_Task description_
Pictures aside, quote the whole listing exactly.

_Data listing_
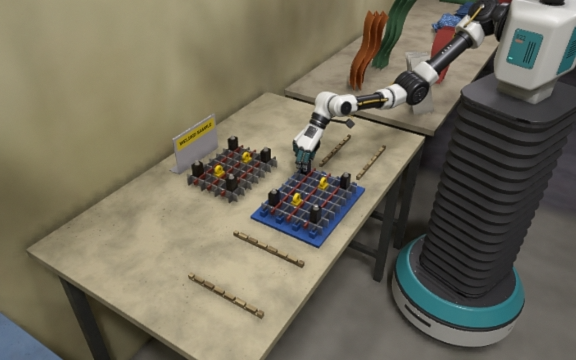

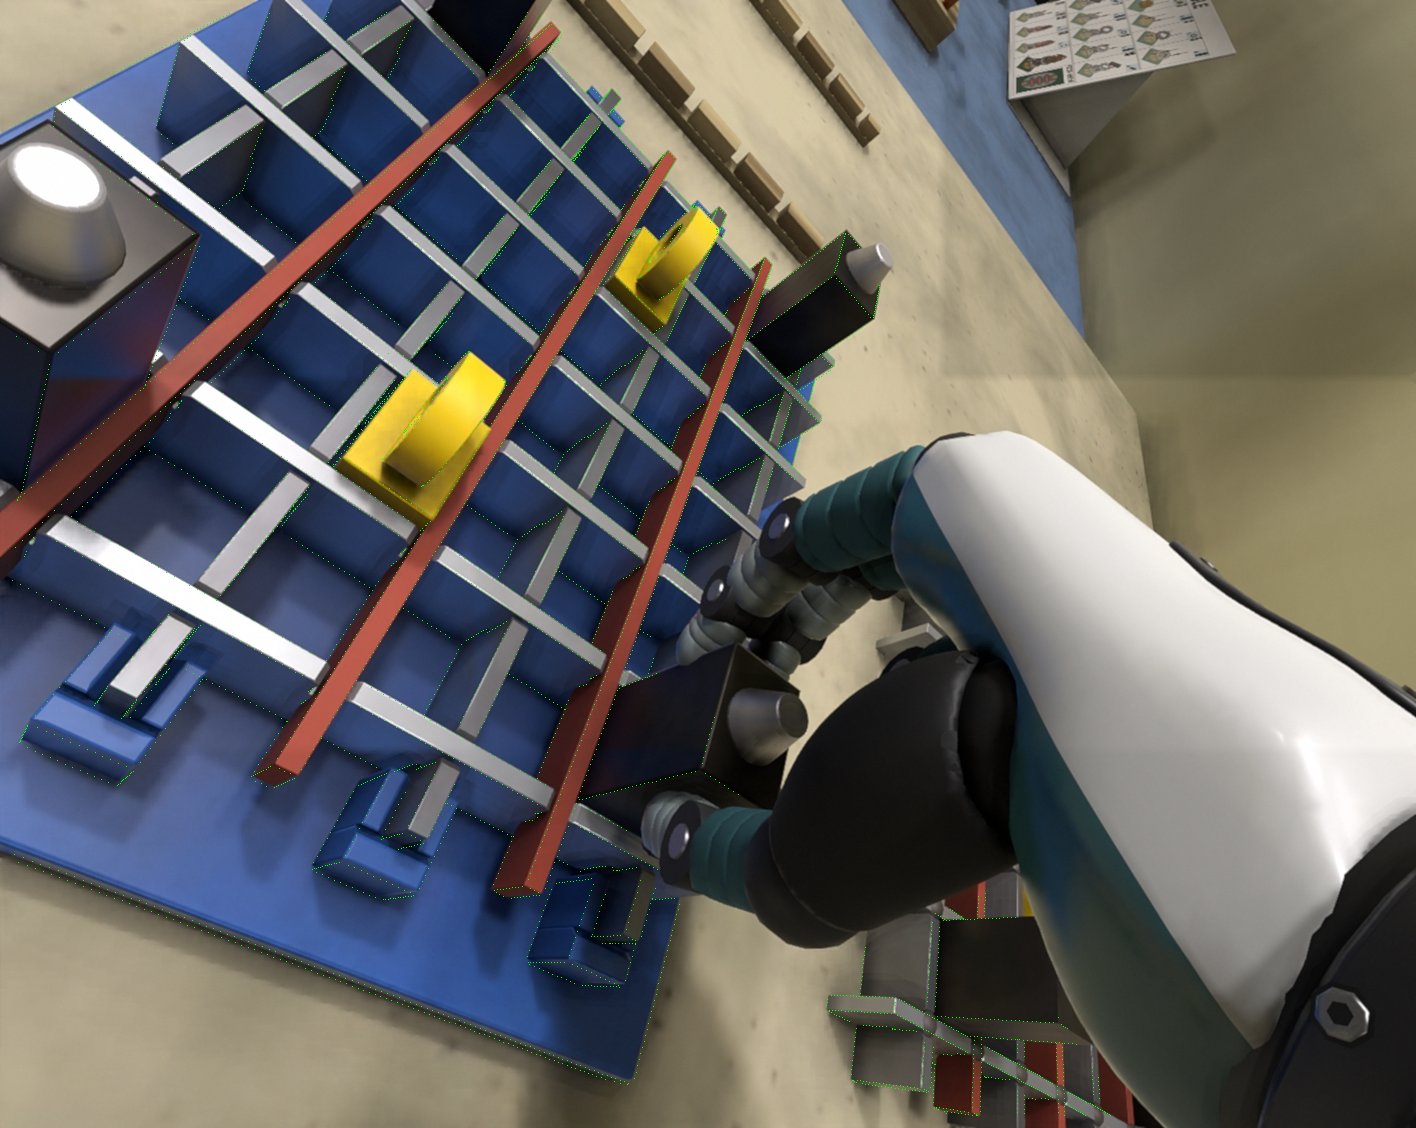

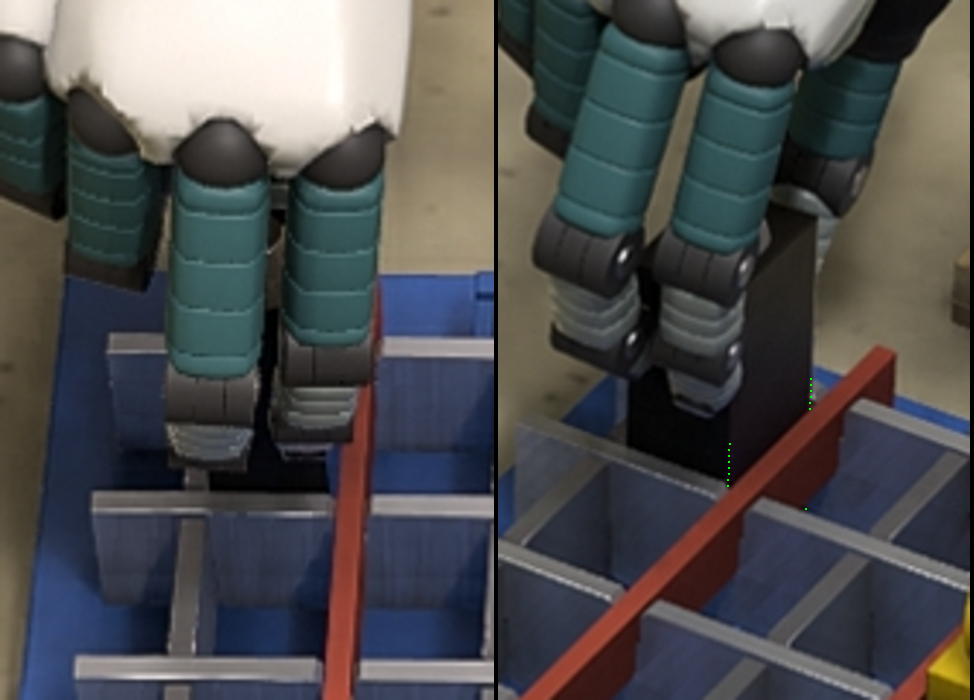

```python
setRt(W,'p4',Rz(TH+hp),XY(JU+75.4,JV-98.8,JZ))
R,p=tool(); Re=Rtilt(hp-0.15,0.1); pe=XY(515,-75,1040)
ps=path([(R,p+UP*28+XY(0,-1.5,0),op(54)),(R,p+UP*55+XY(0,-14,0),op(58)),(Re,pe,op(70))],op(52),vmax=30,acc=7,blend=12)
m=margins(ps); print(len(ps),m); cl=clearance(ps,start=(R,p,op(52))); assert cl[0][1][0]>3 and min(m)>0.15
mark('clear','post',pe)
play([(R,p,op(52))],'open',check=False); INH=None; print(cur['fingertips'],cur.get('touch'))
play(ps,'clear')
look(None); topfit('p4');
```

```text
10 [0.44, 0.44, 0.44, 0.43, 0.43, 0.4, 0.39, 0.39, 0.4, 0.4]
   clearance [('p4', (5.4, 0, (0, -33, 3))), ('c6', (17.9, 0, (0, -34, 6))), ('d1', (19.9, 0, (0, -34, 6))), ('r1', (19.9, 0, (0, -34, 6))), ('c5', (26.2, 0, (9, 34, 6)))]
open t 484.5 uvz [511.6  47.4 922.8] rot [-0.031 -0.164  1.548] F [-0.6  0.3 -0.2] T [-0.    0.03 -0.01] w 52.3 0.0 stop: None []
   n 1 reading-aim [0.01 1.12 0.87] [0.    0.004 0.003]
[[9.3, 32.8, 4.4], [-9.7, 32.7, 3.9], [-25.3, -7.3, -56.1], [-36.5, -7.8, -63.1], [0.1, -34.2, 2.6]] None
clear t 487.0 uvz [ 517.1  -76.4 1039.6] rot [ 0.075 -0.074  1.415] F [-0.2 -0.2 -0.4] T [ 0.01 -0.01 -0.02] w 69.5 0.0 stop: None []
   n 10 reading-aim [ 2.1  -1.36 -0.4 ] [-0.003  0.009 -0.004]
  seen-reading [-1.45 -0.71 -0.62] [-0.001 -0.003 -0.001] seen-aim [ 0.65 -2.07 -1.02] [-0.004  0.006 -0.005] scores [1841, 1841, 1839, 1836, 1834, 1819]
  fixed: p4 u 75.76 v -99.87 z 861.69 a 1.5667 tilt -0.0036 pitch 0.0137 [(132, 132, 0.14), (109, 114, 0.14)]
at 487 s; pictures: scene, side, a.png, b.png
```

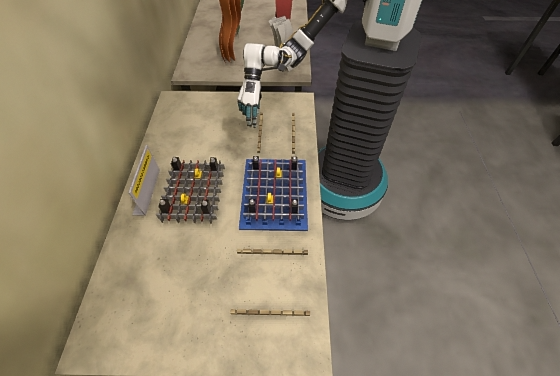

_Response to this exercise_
```python
setRt(W,'p4',Rz(TH+hp),XY(JU+75.4,JV-98.8,JZ))
R,p=tool(); Re=Rtilt(hp-0.15,0.1); pe=XY(515,-75,1040)
ps=path([(R,p+UP*28+XY(0,-1.5,0),op(54)),(R,p+UP*55+XY(0,-14,0),op(58)),(Re,pe,op(70))],op(52),vmax=30,acc=7,blend=12)
m=margins(ps); print(len(ps),m); cl=clearance(ps,start=(R,p,op(52))); assert cl[0][1][0]>3 and min(m)>0.15
mark('clear','post',pe)
play([(R,p,op(52))],'open',check=False); INH=None; print(cur['fingertips'],cur.get('touch'))
play(ps,'clear')
look(None); topfit('p4');
```

```text
10 [0.44, 0.44, 0.44, 0.43, 0.43, 0.4, 0.39, 0.39, 0.4, 0.4]
   clearance [('p4', (5.4, 0, (0, -33, 3))), ('c6', (17.9, 0, (0, -34, 6))), ('d1', (19.9, 0, (0, -34, 6))), ('r1', (19.9, 0, (0, -34, 6))), ('c5', (26.2, 0, (9, 34, 6)))]
open t 484.5 uvz [511.6  47.4 922.8] rot [-0.031 -0.164  1.548] F [-0.6  0.3 -0.2] T [-0.    0.03 -0.01] w 52.3 0.0 stop: None []
   n 1 reading-aim [0.01 1.12 0.87] [0.    0.004 0.003]
[[9.3, 32.8, 4.4], [-9.7, 32.7, 3.9], [-25.3, -7.3, -56.1], [-36.5, -7.8, -63.1], [0.1, -34.2, 2.6]] None
clear t 487.0 uvz [ 517.1  -76.4 1039.6] rot [ 0.075 -0.074  1.415] F [-0.2 -0.2 -0.4] T [ 0.01 -0.01 -0.02] w 69.5 0.0 stop: None []
   n 10 reading-aim [ 2.1  -1.36 -0.4 ] [-0.003  0.009 -0.004]
  seen-reading [-1.45 -0.71 -0.62] [-0.001 -0.003 -0.001] seen-aim [ 0.65 -2.07 -1.02] [-0.004  0.006 -0.005] scores [1841, 1841, 1839, 1836, 1834, 1819]
  fixed: p4 u 75.76 v -99.87 z 861.69 a 1.5667 tilt -0.0036 pitch 0.0137 [(132, 132, 0.14), (109, 114, 0.14)]
at 487 s; pictures: scene, side, a.png, b.png
```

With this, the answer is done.